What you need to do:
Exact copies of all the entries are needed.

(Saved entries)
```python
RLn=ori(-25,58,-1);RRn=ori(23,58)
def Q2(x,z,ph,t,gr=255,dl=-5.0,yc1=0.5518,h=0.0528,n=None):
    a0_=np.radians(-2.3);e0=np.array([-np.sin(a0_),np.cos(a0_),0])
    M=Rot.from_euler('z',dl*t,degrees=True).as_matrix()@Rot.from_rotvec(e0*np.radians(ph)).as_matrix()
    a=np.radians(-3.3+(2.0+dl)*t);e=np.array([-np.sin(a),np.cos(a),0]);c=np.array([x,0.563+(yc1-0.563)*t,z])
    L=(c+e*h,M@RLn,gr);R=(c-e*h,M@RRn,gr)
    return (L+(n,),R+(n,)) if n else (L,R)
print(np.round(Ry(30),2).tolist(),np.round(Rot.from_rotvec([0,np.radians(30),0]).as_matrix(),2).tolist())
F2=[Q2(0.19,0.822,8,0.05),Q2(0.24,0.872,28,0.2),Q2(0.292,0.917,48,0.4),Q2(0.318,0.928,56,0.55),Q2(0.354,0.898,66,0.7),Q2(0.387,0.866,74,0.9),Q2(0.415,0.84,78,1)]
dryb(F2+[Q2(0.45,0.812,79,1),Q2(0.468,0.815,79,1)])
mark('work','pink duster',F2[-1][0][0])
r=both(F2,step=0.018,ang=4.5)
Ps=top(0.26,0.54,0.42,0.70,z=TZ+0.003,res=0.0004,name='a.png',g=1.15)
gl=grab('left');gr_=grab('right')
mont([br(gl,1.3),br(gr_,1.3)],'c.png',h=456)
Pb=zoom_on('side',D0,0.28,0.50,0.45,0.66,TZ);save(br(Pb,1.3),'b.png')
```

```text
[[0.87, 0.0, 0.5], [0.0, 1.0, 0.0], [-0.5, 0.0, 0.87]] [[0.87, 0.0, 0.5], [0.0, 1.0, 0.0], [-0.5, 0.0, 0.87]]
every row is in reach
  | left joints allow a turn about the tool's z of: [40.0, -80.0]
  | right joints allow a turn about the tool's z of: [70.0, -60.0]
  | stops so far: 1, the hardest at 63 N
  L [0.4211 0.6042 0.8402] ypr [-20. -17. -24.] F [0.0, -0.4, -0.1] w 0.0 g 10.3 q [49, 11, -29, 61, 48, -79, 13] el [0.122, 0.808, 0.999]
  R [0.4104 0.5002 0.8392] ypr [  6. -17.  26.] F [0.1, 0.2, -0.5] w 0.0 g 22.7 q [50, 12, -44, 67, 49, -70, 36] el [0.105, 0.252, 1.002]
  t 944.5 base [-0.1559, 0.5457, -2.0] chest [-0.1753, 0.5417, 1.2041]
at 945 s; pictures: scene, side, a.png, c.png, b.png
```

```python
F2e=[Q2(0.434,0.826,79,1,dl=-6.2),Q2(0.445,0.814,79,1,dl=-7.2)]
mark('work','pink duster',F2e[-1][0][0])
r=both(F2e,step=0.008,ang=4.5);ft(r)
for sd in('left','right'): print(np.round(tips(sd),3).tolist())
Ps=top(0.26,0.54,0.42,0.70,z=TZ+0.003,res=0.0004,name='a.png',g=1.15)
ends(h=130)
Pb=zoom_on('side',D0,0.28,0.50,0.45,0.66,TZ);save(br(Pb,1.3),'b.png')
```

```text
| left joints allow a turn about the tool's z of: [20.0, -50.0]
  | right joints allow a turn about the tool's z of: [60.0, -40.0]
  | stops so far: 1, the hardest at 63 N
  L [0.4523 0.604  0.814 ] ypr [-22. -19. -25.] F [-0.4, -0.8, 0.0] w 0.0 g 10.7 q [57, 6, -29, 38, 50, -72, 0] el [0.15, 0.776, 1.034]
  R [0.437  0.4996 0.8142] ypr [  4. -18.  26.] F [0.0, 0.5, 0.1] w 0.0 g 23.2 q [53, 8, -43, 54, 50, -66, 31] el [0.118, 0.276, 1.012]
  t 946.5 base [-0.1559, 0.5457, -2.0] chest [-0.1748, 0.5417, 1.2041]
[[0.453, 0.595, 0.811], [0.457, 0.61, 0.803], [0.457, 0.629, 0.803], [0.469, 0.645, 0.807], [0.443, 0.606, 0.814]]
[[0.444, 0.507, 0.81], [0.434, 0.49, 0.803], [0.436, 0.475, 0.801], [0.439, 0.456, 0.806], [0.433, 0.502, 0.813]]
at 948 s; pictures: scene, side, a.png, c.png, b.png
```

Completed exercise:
```python
RLn=ori(-25,58,-1);RRn=ori(23,58)
def Q2(x,z,ph,t,gr=255,dl=-5.0,yc1=0.5518,h=0.0528,n=None):
    a0_=np.radians(-2.3);e0=np.array([-np.sin(a0_),np.cos(a0_),0])
    M=Rot.from_euler('z',dl*t,degrees=True).as_matrix()@Rot.from_rotvec(e0*np.radians(ph)).as_matrix()
    a=np.radians(-3.3+(2.0+dl)*t);e=np.array([-np.sin(a),np.cos(a),0]);c=np.array([x,0.563+(yc1-0.563)*t,z])
    L=(c+e*h,M@RLn,gr);R=(c-e*h,M@RRn,gr)
    return (L+(n,),R+(n,)) if n else (L,R)
print(np.round(Ry(30),2).tolist(),np.round(Rot.from_rotvec([0,np.radians(30),0]).as_matrix(),2).tolist())
F2=[Q2(0.19,0.822,8,0.05),Q2(0.24,0.872,28,0.2),Q2(0.292,0.917,48,0.4),Q2(0.318,0.928,56,0.55),Q2(0.354,0.898,66,0.7),Q2(0.387,0.866,74,0.9),Q2(0.415,0.84,78,1)]
dryb(F2+[Q2(0.45,0.812,79,1),Q2(0.468,0.815,79,1)])
mark('work','pink duster',F2[-1][0][0])
r=both(F2,step=0.018,ang=4.5)
Ps=top(0.26,0.54,0.42,0.70,z=TZ+0.003,res=0.0004,name='a.png',g=1.15)
gl=grab('left');gr_=grab('right')
mont([br(gl,1.3),br(gr_,1.3)],'c.png',h=456)
Pb=zoom_on('side',D0,0.28,0.50,0.45,0.66,TZ);save(br(Pb,1.3),'b.png')
```

```text
[[0.87, 0.0, 0.5], [0.0, 1.0, 0.0], [-0.5, 0.0, 0.87]] [[0.87, 0.0, 0.5], [0.0, 1.0, 0.0], [-0.5, 0.0, 0.87]]
every row is in reach
  | left joints allow a turn about the tool's z of: [40.0, -80.0]
  | right joints allow a turn about the tool's z of: [70.0, -60.0]
  | stops so far: 1, the hardest at 63 N
  L [0.4211 0.6042 0.8402] ypr [-20. -17. -24.] F [0.0, -0.4, -0.1] w 0.0 g 10.3 q [49, 11, -29, 61, 48, -79, 13] el [0.122, 0.808, 0.999]
  R [0.4104 0.5002 0.8392] ypr [  6. -17.  26.] F [0.1, 0.2, -0.5] w 0.0 g 22.7 q [50, 12, -44, 67, 49, -70, 36] el [0.105, 0.252, 1.002]
  t 944.5 base [-0.1559, 0.5457, -2.0] chest [-0.1753, 0.5417, 1.2041]
at 945 s; pictures: scene, side, a.png, c.png, b.png
```

```python
F2e=[Q2(0.434,0.826,79,1,dl=-6.2),Q2(0.445,0.814,79,1,dl=-7.2)]
mark('work','pink duster',F2e[-1][0][0])
r=both(F2e,step=0.008,ang=4.5);ft(r)
for sd in('left','right'): print(np.round(tips(sd),3).tolist())
Ps=top(0.26,0.54,0.42,0.70,z=TZ+0.003,res=0.0004,name='a.png',g=1.15)
ends(h=130)
Pb=zoom_on('side',D0,0.28,0.50,0.45,0.66,TZ);save(br(Pb,1.3),'b.png')
```

```text
| left joints allow a turn about the tool's z of: [20.0, -50.0]
  | right joints allow a turn about the tool's z of: [60.0, -40.0]
  | stops so far: 1, the hardest at 63 N
  L [0.4523 0.604  0.814 ] ypr [-22. -19. -25.] F [-0.4, -0.8, 0.0] w 0.0 g 10.7 q [57, 6, -29, 38, 50, -72, 0] el [0.15, 0.776, 1.034]
  R [0.437  0.4996 0.8142] ypr [  4. -18.  26.] F [0.0, 0.5, 0.1] w 0.0 g 23.2 q [53, 8, -43, 54, 50, -66, 31] el [0.118, 0.276, 1.012]
  t 946.5 base [-0.1559, 0.5457, -2.0] chest [-0.1748, 0.5417, 1.2041]
[[0.453, 0.595, 0.811], [0.457, 0.61, 0.803], [0.457, 0.629, 0.803], [0.469, 0.645, 0.807], [0.443, 0.606, 0.814]]
[[0.444, 0.507, 0.81], [0.434, 0.49, 0.803], [0.436, 0.475, 0.801], [0.439, 0.456, 0.806], [0.433, 0.502, 0.813]]
at 948 s; pictures: scene, side, a.png, c.png, b.png
```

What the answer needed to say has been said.